I remember when I was 10, and how I thought that monsters lived in the darkness, ready to chop me into pieces and eat me if I dared even close my eyes for a second, and my fears only grew worse and worse with every night I couldn't sleep out of fear that they would snatch me from under the bed and take me down with them.

I would tell my parents about it, but they wouldn't listen. They just thought it was a normal childhood fear, and whenever I woke them up about a noise coming from my closet, they would just tell me to go back to sleep. But I couldn't. I would stay awake for the next few hours, flashlight in hand, waiting for my clock to hit 6 AM and for the sun to slowly start pouring in as I finally fell asleep- until an hour later when my parents would wake me up.

This triggered a sort of insomnia that prevented me from sleeping at all, even after my fear of monsters became more and more irrational to me, and even my dad had to admit that it wasn't healthy, so they took me to something they called 'sleep therapy' that was supposed to cure my insomnia, but it didn't really work. At last, the doctor suggested sleep medication, and out of sheer desperation, my parents accepted.

It helped for the first few nights, but soon things started going out of control. I started seeing shadows in the corner of my room, but whenever I turned over to look at it, it disappeared, only to return in my peripheral vision a few seconds later. There were also sounds- groaning, whispering, mumbling, all of which felt like they were coming from something right next to my ear. 

The worst part were the nightmares. I would always have the same nightmare that I was in a small black room, laying down on the only piece of furniture in the room, a bed. A voice would whisper into my ears, before something would snatch my legs and pull me under the bed, slowly dragging me away until I couldn't see the light of the room anymore, and in the darkness, I could hear the sounds of my bones snapping and twisting in inhumane ways as my arms would melt away into the void. 

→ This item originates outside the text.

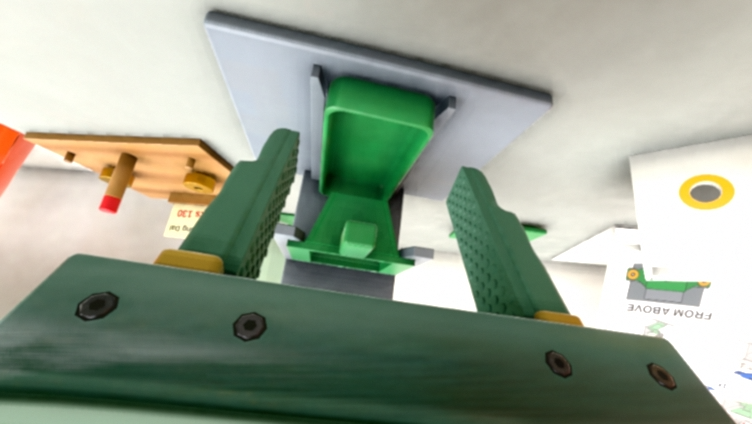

12 nights in a row, I tried to scream, but all that came out was a screech of pain and suffering. 12 nights in a row, I felt the bones in my ankle pierce through the skin. 12 nights in a row, I saw nothing but the darkness. 

And you know what the worst part was? That every morning, I would wake up as if none of this had happened, even though it had felt too real to be a dream, and that every night I knew that if I fell asleep, it would happen again. So, unbeknownst to my mom and dead, I stopped taking the medication. It stopped the dreams, sure, but once again I couldn't sleep.

So, even as I sit in this vast, empty void with the sounds of inhuman screams echoing around me, I feel glad that I have a flashlight with me to chase away the monsters.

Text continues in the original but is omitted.